The ritual moves your brain into a narrow channel for 120 minutes. If you don’t guide it back out, it stays searching for completion. The physical close exists to tell the mind, “We’re done for now.” When that signal is weak or the task has no natural stopping point, the mind keeps working.


TWO PRIMARY CAUSES

1. Close not completed: The flame ended but you left open loops—unsaved work, unnamed next step, no marker of where to resume.

2. No stopping point: You chose a task with no edge (e.g., “improve the chapter,” “explore options”) so the mind can’t find a clean stop.


HOW TO TELL WHICH ONE

- If you can name one clear next action instantly (“write intro paragraph,” “run test suite”), the close was likely the issue.

- If you feel foggy and the work sounds vague (“keep making it better”), the task lacked an edge.


FIX: COMPLETE THE CLOSE

Use the last 3–5 minutes while the flame is low:

- Save, commit, or export your current state.

- Write a one-line “next move” at the very top of the file.

- Mark the exact line or artifact to resume from (=== STOP HERE ===).

- Park unresolved ideas on a single capture card or page labeled with the date and session number.

- Put tools away, close lids, clear the surface.

- Place the cooled tin on the shelf. Phone stays away. No reopening.

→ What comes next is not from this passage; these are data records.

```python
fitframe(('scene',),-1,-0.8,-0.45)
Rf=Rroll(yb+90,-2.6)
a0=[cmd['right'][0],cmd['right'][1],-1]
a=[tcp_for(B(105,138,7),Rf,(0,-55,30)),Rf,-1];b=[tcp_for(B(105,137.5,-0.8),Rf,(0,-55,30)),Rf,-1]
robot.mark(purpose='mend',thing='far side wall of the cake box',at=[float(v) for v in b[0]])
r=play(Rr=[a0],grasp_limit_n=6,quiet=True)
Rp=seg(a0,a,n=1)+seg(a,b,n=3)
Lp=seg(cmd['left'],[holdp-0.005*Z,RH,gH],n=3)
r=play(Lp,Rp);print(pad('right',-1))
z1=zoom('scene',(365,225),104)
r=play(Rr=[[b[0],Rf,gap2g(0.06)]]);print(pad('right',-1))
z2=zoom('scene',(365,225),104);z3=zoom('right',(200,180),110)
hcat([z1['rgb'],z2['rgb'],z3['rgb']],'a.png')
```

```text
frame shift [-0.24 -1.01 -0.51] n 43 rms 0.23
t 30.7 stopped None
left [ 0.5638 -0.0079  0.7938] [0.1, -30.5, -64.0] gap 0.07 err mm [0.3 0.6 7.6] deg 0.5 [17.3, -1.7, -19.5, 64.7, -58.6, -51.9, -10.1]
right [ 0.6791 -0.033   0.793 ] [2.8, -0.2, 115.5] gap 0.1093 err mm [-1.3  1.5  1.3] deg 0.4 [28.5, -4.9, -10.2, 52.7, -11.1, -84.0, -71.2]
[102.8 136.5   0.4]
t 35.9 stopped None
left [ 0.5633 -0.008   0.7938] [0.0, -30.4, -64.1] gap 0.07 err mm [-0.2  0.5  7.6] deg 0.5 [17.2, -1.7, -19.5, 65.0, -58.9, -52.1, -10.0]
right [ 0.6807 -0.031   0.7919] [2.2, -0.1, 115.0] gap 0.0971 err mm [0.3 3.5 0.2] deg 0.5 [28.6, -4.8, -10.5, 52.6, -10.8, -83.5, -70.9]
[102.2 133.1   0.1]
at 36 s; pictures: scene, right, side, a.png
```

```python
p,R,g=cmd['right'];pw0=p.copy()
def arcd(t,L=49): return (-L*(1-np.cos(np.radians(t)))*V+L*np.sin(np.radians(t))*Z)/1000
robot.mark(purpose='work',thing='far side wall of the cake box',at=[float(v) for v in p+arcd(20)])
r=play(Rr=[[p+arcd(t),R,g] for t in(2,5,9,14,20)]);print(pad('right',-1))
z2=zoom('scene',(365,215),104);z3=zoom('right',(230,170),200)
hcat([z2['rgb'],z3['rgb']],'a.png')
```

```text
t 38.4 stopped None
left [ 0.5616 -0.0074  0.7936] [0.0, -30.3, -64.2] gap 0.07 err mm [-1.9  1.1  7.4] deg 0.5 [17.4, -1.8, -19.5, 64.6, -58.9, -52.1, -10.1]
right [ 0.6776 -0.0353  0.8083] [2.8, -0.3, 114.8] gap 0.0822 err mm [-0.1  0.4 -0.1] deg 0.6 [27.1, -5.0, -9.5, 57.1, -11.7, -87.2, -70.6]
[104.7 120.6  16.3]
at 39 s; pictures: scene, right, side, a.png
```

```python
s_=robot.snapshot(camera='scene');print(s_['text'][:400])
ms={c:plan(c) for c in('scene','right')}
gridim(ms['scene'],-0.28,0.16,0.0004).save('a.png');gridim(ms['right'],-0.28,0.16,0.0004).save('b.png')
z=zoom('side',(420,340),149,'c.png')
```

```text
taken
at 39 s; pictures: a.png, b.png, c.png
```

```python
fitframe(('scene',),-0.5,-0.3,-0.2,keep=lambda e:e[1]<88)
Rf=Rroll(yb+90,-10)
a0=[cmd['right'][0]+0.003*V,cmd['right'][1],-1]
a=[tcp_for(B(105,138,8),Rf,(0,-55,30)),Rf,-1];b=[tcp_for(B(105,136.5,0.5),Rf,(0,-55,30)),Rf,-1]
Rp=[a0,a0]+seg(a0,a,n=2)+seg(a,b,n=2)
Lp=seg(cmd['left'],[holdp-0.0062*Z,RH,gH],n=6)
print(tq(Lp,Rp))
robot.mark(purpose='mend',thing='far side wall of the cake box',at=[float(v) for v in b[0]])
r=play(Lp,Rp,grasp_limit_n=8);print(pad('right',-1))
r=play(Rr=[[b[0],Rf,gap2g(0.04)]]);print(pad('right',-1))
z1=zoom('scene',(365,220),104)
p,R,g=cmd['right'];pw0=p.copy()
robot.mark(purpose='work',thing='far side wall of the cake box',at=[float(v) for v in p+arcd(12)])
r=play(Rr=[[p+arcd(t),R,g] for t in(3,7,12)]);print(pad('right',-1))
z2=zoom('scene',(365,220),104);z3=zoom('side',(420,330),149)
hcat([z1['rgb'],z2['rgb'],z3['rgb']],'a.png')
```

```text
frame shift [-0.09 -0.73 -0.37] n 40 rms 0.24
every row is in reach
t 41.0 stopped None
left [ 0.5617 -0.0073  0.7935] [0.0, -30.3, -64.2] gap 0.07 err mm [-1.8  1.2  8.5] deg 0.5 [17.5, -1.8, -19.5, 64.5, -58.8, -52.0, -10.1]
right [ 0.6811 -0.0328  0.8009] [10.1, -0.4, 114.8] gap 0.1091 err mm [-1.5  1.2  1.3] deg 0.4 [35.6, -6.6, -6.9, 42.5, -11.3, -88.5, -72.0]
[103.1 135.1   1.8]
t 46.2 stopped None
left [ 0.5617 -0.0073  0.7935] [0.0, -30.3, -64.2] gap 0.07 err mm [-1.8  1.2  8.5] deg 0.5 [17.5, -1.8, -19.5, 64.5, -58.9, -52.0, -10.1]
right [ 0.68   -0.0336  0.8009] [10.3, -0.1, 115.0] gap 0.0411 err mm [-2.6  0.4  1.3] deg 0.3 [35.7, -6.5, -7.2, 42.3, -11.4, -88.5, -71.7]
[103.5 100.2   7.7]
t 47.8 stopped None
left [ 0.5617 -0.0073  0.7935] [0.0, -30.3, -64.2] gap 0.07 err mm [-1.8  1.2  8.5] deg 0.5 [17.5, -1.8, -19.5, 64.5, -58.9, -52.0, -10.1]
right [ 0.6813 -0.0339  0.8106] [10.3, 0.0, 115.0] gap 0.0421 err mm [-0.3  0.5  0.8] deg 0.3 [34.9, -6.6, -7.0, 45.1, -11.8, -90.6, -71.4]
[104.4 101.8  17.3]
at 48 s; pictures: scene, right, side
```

FIX: GIVE THE TASK A STOPPING POINT

Before you strike the match:

- Define a clear edge: “Draft 300 words for section 2,” “Sketch 3 options,” “Refactor function X until tests pass.”

- Choose a tangible checkpoint you can recognize: saved draft, green tests, exported mockup.

- If the work is exploratory, set a time-bound survey with a decision note at the end: what you saw, what you’ll try next.


IF WORK FOLLOWS YOU ANYWAY

Do a micro-close without reopening tools:

- On a card: today’s date, project, one-line “next move,” and any loose ideas.

- Say one simple sentence to yourself: “Captured. Closed until the next flame.”

- Put the card with your tin. Return to the room you are in.


PROTECT THE TRANSITION

Give yourself a 3–5 minute buffer after the flame dies:

- Stand. Stretch. Water. No phone.

- Look at the cooled tin on the shelf. That’s the boundary.

- Re-enter the day on purpose.


When the session ends but the work is still in your head after the session ends, it’s a signal. Either finish the close or give the task an edge. The tin, the flame, the shelf—use them to keep promises to yourself, and let your attention rest between sessions."